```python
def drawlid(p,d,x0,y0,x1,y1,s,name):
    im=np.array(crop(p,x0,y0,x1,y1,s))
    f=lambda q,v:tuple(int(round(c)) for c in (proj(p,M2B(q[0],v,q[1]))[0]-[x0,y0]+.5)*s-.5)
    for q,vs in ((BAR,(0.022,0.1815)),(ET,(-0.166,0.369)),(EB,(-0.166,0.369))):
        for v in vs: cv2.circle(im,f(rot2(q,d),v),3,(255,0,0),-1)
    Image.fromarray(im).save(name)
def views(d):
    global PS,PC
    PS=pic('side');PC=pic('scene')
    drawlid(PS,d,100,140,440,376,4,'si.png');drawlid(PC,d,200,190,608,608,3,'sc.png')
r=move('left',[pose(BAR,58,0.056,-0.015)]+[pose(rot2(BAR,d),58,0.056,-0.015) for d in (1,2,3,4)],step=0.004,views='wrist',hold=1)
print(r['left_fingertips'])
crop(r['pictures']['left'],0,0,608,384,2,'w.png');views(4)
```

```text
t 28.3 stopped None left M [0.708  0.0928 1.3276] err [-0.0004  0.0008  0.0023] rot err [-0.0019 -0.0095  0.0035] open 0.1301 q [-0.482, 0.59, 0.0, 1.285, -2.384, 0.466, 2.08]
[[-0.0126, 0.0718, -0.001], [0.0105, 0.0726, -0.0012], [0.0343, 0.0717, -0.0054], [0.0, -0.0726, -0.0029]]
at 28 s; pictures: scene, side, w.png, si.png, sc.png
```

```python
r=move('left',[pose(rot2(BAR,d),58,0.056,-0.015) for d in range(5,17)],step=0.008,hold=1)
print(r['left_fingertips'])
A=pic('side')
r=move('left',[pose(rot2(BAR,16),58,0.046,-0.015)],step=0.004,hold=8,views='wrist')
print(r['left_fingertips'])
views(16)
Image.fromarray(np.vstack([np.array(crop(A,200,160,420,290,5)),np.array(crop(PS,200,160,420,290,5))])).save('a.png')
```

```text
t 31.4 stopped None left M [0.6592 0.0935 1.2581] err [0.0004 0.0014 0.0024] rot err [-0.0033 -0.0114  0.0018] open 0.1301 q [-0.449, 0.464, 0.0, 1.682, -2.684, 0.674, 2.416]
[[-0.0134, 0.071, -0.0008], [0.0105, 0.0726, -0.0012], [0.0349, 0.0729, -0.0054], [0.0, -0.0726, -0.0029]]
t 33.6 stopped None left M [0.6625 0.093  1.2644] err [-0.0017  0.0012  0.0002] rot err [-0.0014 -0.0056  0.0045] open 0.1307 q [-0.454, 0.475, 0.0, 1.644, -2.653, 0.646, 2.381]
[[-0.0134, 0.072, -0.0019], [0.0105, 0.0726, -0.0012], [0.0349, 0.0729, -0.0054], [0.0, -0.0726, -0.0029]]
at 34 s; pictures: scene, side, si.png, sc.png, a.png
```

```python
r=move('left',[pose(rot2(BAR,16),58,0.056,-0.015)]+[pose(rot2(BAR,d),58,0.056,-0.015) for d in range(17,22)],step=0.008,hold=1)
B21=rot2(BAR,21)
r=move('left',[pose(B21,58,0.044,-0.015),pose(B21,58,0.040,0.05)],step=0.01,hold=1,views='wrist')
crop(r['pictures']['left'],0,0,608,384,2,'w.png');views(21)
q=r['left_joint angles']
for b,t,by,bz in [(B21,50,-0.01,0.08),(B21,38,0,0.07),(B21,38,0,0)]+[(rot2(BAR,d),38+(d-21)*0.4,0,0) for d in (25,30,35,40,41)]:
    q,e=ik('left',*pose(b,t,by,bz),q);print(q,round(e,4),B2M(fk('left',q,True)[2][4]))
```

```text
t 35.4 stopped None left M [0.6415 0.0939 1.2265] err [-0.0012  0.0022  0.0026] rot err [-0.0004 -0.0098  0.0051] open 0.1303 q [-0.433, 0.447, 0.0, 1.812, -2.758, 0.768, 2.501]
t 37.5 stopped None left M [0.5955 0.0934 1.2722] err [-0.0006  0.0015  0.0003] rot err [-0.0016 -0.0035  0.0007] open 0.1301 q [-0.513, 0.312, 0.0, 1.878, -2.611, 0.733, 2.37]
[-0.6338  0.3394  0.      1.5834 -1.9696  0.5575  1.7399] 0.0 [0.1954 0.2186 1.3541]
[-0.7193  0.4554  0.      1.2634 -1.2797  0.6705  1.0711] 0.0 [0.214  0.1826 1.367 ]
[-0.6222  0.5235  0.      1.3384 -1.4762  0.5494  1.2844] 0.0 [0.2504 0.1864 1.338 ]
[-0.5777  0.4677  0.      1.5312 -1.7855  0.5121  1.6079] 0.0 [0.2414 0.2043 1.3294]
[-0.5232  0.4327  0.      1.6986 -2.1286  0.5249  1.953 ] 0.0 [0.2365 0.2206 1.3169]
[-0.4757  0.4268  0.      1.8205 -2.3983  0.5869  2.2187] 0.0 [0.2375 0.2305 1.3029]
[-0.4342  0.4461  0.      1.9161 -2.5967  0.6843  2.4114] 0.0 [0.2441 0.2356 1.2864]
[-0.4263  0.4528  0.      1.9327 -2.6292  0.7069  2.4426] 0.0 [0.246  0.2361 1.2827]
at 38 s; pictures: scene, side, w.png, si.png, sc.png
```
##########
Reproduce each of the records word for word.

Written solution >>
```python
def drawlid(p,d,x0,y0,x1,y1,s,name):
    im=np.array(crop(p,x0,y0,x1,y1,s))
    f=lambda q,v:tuple(int(round(c)) for c in (proj(p,M2B(q[0],v,q[1]))[0]-[x0,y0]+.5)*s-.5)
    for q,vs in ((BAR,(0.022,0.1815)),(ET,(-0.166,0.369)),(EB,(-0.166,0.369))):
        for v in vs: cv2.circle(im,f(rot2(q,d),v),3,(255,0,0),-1)
    Image.fromarray(im).save(name)
def views(d):
    global PS,PC
    PS=pic('side');PC=pic('scene')
    drawlid(PS,d,100,140,440,376,4,'si.png');drawlid(PC,d,200,190,608,608,3,'sc.png')
r=move('left',[pose(BAR,58,0.056,-0.015)]+[pose(rot2(BAR,d),58,0.056,-0.015) for d in (1,2,3,4)],step=0.004,views='wrist',hold=1)
print(r['left_fingertips'])
crop(r['pictures']['left'],0,0,608,384,2,'w.png');views(4)
```

```text
t 28.3 stopped None left M [0.708  0.0928 1.3276] err [-0.0004  0.0008  0.0023] rot err [-0.0019 -0.0095  0.0035] open 0.1301 q [-0.482, 0.59, 0.0, 1.285, -2.384, 0.466, 2.08]
[[-0.0126, 0.0718, -0.001], [0.0105, 0.0726, -0.0012], [0.0343, 0.0717, -0.0054], [0.0, -0.0726, -0.0029]]
at 28 s; pictures: scene, side, w.png, si.png, sc.png
```

```python
r=move('left',[pose(rot2(BAR,d),58,0.056,-0.015) for d in range(5,17)],step=0.008,hold=1)
print(r['left_fingertips'])
A=pic('side')
r=move('left',[pose(rot2(BAR,16),58,0.046,-0.015)],step=0.004,hold=8,views='wrist')
print(r['left_fingertips'])
views(16)
Image.fromarray(np.vstack([np.array(crop(A,200,160,420,290,5)),np.array(crop(PS,200,160,420,290,5))])).save('a.png')
```

```text
t 31.4 stopped None left M [0.6592 0.0935 1.2581] err [0.0004 0.0014 0.0024] rot err [-0.0033 -0.0114  0.0018] open 0.1301 q [-0.449, 0.464, 0.0, 1.682, -2.684, 0.674, 2.416]
[[-0.0134, 0.071, -0.0008], [0.0105, 0.0726, -0.0012], [0.0349, 0.0729, -0.0054], [0.0, -0.0726, -0.0029]]
t 33.6 stopped None left M [0.6625 0.093  1.2644] err [-0.0017  0.0012  0.0002] rot err [-0.0014 -0.0056  0.0045] open 0.1307 q [-0.454, 0.475, 0.0, 1.644, -2.653, 0.646, 2.381]
[[-0.0134, 0.072, -0.0019], [0.0105, 0.0726, -0.0012], [0.0349, 0.0729, -0.0054], [0.0, -0.0726, -0.0029]]
at 34 s; pictures: scene, side, si.png, sc.png, a.png
```

```python
r=move('left',[pose(rot2(BAR,16),58,0.056,-0.015)]+[pose(rot2(BAR,d),58,0.056,-0.015) for d in range(17,22)],step=0.008,hold=1)
B21=rot2(BAR,21)
r=move('left',[pose(B21,58,0.044,-0.015),pose(B21,58,0.040,0.05)],step=0.01,hold=1,views='wrist')
crop(r['pictures']['left'],0,0,608,384,2,'w.png');views(21)
q=r['left_joint angles']
for b,t,by,bz in [(B21,50,-0.01,0.08),(B21,38,0,0.07),(B21,38,0,0)]+[(rot2(BAR,d),38+(d-21)*0.4,0,0) for d in (25,30,35,40,41)]:
    q,e=ik('left',*pose(b,t,by,bz),q);print(q,round(e,4),B2M(fk('left',q,True)[2][4]))
```

```text
t 35.4 stopped None left M [0.6415 0.0939 1.2265] err [-0.0012  0.0022  0.0026] rot err [-0.0004 -0.0098  0.0051] open 0.1303 q [-0.433, 0.447, 0.0, 1.812, -2.758, 0.768, 2.501]
t 37.5 stopped None left M [0.5955 0.0934 1.2722] err [-0.0006  0.0015  0.0003] rot err [-0.0016 -0.0035  0.0007] open 0.1301 q [-0.513, 0.312, 0.0, 1.878, -2.611, 0.733, 2.37]
[-0.6338  0.3394  0.      1.5834 -1.9696  0.5575  1.7399] 0.0 [0.1954 0.2186 1.3541]
[-0.7193  0.4554  0.      1.2634 -1.2797  0.6705  1.0711] 0.0 [0.214  0.1826 1.367 ]
[-0.6222  0.5235  0.      1.3384 -1.4762  0.5494  1.2844] 0.0 [0.2504 0.1864 1.338 ]
[-0.5777  0.4677  0.      1.5312 -1.7855  0.5121  1.6079] 0.0 [0.2414 0.2043 1.3294]
[-0.5232  0.4327  0.      1.6986 -2.1286  0.5249  1.953 ] 0.0 [0.2365 0.2206 1.3169]
[-0.4757  0.4268  0.      1.8205 -2.3983  0.5869  2.2187] 0.0 [0.2375 0.2305 1.3029]
[-0.4342  0.4461  0.      1.9161 -2.5967  0.6843  2.4114] 0.0 [0.2441 0.2356 1.2864]
[-0.4263  0.4528  0.      1.9327 -2.6292  0.7069  2.4426] 0.0 [0.246  0.2361 1.2827]
at 38 s; pictures: scene, side, w.png, si.png, sc.png
```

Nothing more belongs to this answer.